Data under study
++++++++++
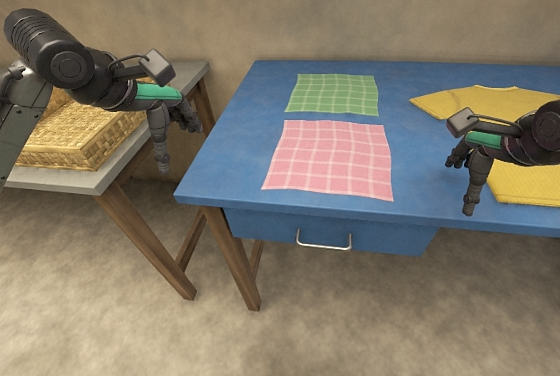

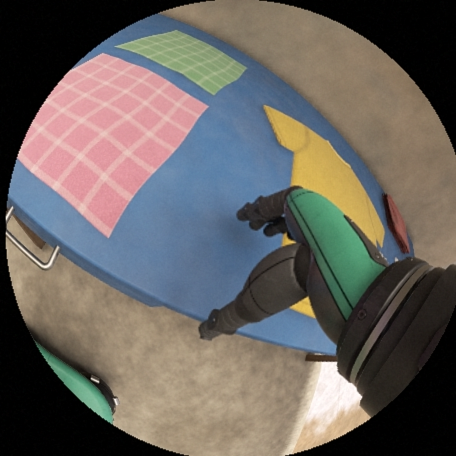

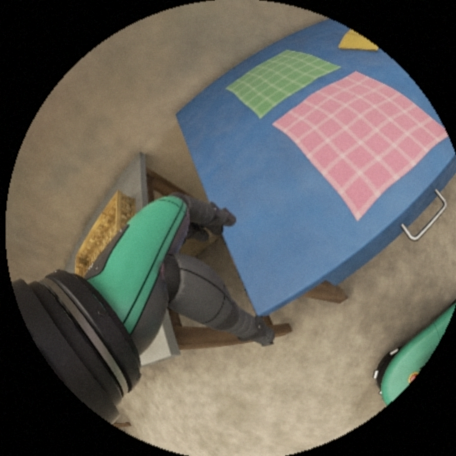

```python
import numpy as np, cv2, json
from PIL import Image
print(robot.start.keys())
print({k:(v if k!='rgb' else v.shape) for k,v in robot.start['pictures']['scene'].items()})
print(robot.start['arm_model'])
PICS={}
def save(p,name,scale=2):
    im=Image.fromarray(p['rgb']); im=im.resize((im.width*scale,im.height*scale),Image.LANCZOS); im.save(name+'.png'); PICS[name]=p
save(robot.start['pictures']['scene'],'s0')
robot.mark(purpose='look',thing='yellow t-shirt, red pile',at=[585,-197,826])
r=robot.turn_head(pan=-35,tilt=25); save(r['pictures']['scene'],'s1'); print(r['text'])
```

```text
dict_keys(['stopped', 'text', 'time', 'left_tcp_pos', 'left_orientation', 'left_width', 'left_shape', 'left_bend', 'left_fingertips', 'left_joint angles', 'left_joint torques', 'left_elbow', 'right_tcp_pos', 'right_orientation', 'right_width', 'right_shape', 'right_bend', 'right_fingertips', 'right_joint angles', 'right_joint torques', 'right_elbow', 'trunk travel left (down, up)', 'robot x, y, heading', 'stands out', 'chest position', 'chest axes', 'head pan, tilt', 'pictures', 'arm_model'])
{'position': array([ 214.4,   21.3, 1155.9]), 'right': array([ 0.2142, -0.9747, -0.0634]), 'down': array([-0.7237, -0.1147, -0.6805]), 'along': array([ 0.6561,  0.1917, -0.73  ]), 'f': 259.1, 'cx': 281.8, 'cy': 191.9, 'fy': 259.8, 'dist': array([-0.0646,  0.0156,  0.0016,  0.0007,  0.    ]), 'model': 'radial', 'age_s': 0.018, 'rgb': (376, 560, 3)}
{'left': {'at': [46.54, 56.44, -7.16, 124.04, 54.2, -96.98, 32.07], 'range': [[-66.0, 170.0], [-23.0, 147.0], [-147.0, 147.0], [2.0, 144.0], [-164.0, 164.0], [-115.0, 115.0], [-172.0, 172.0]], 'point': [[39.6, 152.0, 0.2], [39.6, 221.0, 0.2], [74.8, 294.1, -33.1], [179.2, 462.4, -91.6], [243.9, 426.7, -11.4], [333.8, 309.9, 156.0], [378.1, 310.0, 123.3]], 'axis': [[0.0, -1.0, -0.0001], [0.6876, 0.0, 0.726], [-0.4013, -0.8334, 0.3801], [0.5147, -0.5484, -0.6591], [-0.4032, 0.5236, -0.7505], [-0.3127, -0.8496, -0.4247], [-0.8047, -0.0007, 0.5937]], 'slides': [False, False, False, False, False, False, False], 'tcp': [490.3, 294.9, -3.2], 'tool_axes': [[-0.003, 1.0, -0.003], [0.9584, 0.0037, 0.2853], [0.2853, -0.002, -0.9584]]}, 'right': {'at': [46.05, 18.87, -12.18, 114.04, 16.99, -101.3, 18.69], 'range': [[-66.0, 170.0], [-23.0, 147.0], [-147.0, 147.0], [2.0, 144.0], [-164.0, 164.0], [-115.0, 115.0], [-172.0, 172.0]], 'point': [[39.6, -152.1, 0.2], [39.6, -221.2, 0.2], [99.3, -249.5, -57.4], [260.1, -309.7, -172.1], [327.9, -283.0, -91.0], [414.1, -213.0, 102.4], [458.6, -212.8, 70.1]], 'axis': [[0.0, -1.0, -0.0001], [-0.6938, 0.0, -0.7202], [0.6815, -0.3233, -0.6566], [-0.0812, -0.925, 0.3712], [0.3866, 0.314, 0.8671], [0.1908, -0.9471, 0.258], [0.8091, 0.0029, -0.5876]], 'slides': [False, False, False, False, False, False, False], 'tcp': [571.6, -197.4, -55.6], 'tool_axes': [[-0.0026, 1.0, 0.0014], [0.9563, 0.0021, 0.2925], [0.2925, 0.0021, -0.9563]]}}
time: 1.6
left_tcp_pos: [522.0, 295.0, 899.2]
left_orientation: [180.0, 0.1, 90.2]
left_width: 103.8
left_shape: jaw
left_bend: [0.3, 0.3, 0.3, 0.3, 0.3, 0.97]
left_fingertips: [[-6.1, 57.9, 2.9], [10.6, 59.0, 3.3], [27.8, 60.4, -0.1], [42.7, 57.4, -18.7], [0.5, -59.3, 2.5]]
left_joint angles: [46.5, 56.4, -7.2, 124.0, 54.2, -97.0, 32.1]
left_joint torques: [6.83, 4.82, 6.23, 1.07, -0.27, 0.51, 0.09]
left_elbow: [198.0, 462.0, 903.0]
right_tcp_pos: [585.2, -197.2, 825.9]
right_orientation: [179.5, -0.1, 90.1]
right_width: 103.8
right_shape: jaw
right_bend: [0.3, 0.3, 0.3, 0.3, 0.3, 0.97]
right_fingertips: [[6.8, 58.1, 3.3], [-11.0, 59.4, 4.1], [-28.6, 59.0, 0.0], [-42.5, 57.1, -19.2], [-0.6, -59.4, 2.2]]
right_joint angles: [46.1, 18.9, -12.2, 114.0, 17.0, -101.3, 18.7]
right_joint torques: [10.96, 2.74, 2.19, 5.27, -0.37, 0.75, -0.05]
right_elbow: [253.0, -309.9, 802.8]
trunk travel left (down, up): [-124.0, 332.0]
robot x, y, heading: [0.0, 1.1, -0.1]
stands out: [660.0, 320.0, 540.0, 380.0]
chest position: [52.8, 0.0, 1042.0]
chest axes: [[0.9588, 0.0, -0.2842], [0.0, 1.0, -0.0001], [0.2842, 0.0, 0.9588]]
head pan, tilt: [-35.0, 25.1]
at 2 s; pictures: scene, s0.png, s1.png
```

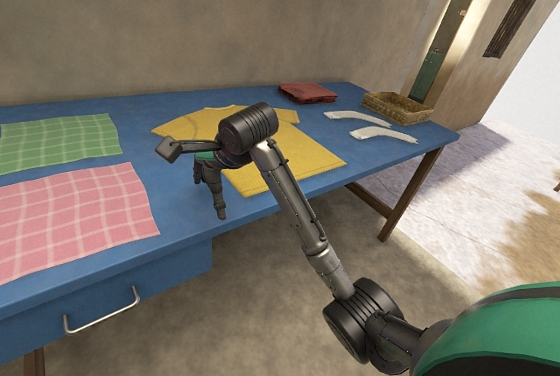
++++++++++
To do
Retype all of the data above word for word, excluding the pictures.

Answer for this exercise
```python
import numpy as np, cv2, json
from PIL import Image
print(robot.start.keys())
print({k:(v if k!='rgb' else v.shape) for k,v in robot.start['pictures']['scene'].items()})
print(robot.start['arm_model'])
PICS={}
def save(p,name,scale=2):
    im=Image.fromarray(p['rgb']); im=im.resize((im.width*scale,im.height*scale),Image.LANCZOS); im.save(name+'.png'); PICS[name]=p
save(robot.start['pictures']['scene'],'s0')
robot.mark(purpose='look',thing='yellow t-shirt, red pile',at=[585,-197,826])
r=robot.turn_head(pan=-35,tilt=25); save(r['pictures']['scene'],'s1'); print(r['text'])
```

```text
dict_keys(['stopped', 'text', 'time', 'left_tcp_pos', 'left_orientation', 'left_width', 'left_shape', 'left_bend', 'left_fingertips', 'left_joint angles', 'left_joint torques', 'left_elbow', 'right_tcp_pos', 'right_orientation', 'right_width', 'right_shape', 'right_bend', 'right_fingertips', 'right_joint angles', 'right_joint torques', 'right_elbow', 'trunk travel left (down, up)', 'robot x, y, heading', 'stands out', 'chest position', 'chest axes', 'head pan, tilt', 'pictures', 'arm_model'])
{'position': array([ 214.4,   21.3, 1155.9]), 'right': array([ 0.2142, -0.9747, -0.0634]), 'down': array([-0.7237, -0.1147, -0.6805]), 'along': array([ 0.6561,  0.1917, -0.73  ]), 'f': 259.1, 'cx': 281.8, 'cy': 191.9, 'fy': 259.8, 'dist': array([-0.0646,  0.0156,  0.0016,  0.0007,  0.    ]), 'model': 'radial', 'age_s': 0.018, 'rgb': (376, 560, 3)}
{'left': {'at': [46.54, 56.44, -7.16, 124.04, 54.2, -96.98, 32.07], 'range': [[-66.0, 170.0], [-23.0, 147.0], [-147.0, 147.0], [2.0, 144.0], [-164.0, 164.0], [-115.0, 115.0], [-172.0, 172.0]], 'point': [[39.6, 152.0, 0.2], [39.6, 221.0, 0.2], [74.8, 294.1, -33.1], [179.2, 462.4, -91.6], [243.9, 426.7, -11.4], [333.8, 309.9, 156.0], [378.1, 310.0, 123.3]], 'axis': [[0.0, -1.0, -0.0001], [0.6876, 0.0, 0.726], [-0.4013, -0.8334, 0.3801], [0.5147, -0.5484, -0.6591], [-0.4032, 0.5236, -0.7505], [-0.3127, -0.8496, -0.4247], [-0.8047, -0.0007, 0.5937]], 'slides': [False, False, False, False, False, False, False], 'tcp': [490.3, 294.9, -3.2], 'tool_axes': [[-0.003, 1.0, -0.003], [0.9584, 0.0037, 0.2853], [0.2853, -0.002, -0.9584]]}, 'right': {'at': [46.05, 18.87, -12.18, 114.04, 16.99, -101.3, 18.69], 'range': [[-66.0, 170.0], [-23.0, 147.0], [-147.0, 147.0], [2.0, 144.0], [-164.0, 164.0], [-115.0, 115.0], [-172.0, 172.0]], 'point': [[39.6, -152.1, 0.2], [39.6, -221.2, 0.2], [99.3, -249.5, -57.4], [260.1, -309.7, -172.1], [327.9, -283.0, -91.0], [414.1, -213.0, 102.4], [458.6, -212.8, 70.1]], 'axis': [[0.0, -1.0, -0.0001], [-0.6938, 0.0, -0.7202], [0.6815, -0.3233, -0.6566], [-0.0812, -0.925, 0.3712], [0.3866, 0.314, 0.8671], [0.1908, -0.9471, 0.258], [0.8091, 0.0029, -0.5876]], 'slides': [False, False, False, False, False, False, False], 'tcp': [571.6, -197.4, -55.6], 'tool_axes': [[-0.0026, 1.0, 0.0014], [0.9563, 0.0021, 0.2925], [0.2925, 0.0021, -0.9563]]}}
time: 1.6
left_tcp_pos: [522.0, 295.0, 899.2]
left_orientation: [180.0, 0.1, 90.2]
left_width: 103.8
left_shape: jaw
left_bend: [0.3, 0.3, 0.3, 0.3, 0.3, 0.97]
left_fingertips: [[-6.1, 57.9, 2.9], [10.6, 59.0, 3.3], [27.8, 60.4, -0.1], [42.7, 57.4, -18.7], [0.5, -59.3, 2.5]]
left_joint angles: [46.5, 56.4, -7.2, 124.0, 54.2, -97.0, 32.1]
left_joint torques: [6.83, 4.82, 6.23, 1.07, -0.27, 0.51, 0.09]
left_elbow: [198.0, 462.0, 903.0]
right_tcp_pos: [585.2, -197.2, 825.9]
right_orientation: [179.5, -0.1, 90.1]
right_width: 103.8
right_shape: jaw
right_bend: [0.3, 0.3, 0.3, 0.3, 0.3, 0.97]
right_fingertips: [[6.8, 58.1, 3.3], [-11.0, 59.4, 4.1], [-28.6, 59.0, 0.0], [-42.5, 57.1, -19.2], [-0.6, -59.4, 2.2]]
right_joint angles: [46.1, 18.9, -12.2, 114.0, 17.0, -101.3, 18.7]
right_joint torques: [10.96, 2.74, 2.19, 5.27, -0.37, 0.75, -0.05]
right_elbow: [253.0, -309.9, 802.8]
trunk travel left (down, up): [-124.0, 332.0]
robot x, y, heading: [0.0, 1.1, -0.1]
stands out: [660.0, 320.0, 540.0, 380.0]
chest position: [52.8, 0.0, 1042.0]
chest axes: [[0.9588, 0.0, -0.2842], [0.0, 1.0, -0.0001], [0.2842, 0.0, 0.9588]]
head pan, tilt: [-35.0, 25.1]
at 2 s; pictures: scene, s0.png, s1.png
```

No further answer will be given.